Philip Johnson's first building renamed amid protest over architect's "white supremacist views"
US architecture and design school Harvard GSD has removed Philip Johnson's name from a house he built while studying at the institution in response to a campaign calling for a rethink of the Nazi-supporting late architect's legacy.
Harvard Graduate School of Design announced this week it has renamed the house Johnson designed and built in the 1940s as his GSD thesis project.
Formerly known as Philip Johnson Thesis House, the single-storey dwelling is now named after its address, 9 Ash Street.
Philip Johnson is "an inappropriate namesake"
The move is a response to a campaign by activist organisation The Johnson Study Group that has also called on New York's Museum of Modern Art to remove Johnson's name from a curatorial post in light of the architect's "commitment to white supremacy". MoMA employs a Philip Johnson Chief Curator of Architecture and Design to honour Johnson's involvement at the museum, where he funded the creation of its architecture department.
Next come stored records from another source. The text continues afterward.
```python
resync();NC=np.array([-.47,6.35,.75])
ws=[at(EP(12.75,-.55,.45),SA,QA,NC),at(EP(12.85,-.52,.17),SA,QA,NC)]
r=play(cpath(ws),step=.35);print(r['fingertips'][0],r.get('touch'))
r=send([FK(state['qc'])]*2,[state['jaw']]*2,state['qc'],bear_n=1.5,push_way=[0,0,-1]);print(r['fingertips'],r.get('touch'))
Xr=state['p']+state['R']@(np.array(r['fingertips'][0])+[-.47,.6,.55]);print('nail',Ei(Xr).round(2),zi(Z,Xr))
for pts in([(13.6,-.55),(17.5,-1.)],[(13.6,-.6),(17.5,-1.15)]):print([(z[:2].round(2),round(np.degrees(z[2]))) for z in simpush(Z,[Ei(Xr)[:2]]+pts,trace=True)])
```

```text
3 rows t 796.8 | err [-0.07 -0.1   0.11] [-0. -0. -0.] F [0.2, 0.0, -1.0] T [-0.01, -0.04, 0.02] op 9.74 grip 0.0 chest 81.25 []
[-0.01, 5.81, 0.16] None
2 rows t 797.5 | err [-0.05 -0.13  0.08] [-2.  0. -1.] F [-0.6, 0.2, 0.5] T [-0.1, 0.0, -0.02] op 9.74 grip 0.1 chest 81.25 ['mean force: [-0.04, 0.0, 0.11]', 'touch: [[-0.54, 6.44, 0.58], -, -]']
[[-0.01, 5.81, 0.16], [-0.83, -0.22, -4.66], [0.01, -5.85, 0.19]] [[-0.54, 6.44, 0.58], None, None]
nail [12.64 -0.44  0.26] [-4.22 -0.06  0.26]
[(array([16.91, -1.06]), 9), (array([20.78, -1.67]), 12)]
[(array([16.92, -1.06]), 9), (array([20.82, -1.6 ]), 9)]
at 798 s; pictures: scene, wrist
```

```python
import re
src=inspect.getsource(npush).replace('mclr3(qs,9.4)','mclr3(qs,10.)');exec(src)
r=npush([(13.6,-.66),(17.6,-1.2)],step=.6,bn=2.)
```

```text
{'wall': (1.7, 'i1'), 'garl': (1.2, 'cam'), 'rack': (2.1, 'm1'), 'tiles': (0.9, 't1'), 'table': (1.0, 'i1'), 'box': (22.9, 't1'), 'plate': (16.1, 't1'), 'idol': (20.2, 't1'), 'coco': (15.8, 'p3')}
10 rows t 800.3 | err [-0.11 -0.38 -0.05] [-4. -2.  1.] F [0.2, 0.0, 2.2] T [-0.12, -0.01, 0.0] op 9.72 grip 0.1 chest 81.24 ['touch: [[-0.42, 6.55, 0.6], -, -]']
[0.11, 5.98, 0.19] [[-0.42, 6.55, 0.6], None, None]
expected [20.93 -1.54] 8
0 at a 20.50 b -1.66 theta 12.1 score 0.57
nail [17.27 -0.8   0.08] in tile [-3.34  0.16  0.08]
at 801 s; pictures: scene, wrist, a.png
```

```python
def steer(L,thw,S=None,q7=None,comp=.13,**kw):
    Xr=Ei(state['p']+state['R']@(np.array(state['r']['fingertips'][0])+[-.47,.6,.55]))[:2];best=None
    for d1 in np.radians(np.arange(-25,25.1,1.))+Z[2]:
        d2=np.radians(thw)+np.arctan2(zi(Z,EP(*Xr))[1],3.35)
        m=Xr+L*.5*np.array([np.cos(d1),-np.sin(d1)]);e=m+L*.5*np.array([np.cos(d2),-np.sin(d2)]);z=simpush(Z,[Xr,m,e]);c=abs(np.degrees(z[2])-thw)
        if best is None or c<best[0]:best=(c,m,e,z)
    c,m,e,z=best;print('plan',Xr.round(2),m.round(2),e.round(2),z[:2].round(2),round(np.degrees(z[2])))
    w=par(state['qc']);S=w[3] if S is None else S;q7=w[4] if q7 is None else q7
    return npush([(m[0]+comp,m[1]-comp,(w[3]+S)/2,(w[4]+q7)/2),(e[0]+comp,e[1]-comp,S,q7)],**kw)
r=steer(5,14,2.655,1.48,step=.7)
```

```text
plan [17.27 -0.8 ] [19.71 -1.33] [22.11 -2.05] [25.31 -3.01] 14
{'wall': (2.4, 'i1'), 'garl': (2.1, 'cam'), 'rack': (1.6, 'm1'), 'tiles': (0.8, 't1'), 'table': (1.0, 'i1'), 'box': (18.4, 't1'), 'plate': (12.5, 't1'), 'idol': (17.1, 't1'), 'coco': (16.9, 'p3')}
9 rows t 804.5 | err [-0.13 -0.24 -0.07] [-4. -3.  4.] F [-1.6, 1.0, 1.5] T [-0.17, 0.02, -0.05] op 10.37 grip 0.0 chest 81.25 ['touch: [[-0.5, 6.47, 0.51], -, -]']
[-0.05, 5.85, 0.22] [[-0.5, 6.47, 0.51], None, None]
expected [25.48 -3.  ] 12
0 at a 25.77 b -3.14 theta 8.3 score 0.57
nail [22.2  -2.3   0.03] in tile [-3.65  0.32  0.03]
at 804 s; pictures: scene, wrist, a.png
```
However, according to The Johnson Study Group, the architect's "significant and consequential" commitment to white supremacy meant he should no longer be celebrated by public institutions.
Portrait of Philip Johnson by B Pietro Filardo
"We call on the Museum of Modern Art, Harvard Graduate School of Design, and any other public-facing nonprofit in the United States to remove the name of Philip Johnson from every leadership title, public space and honorific of any form," the gro...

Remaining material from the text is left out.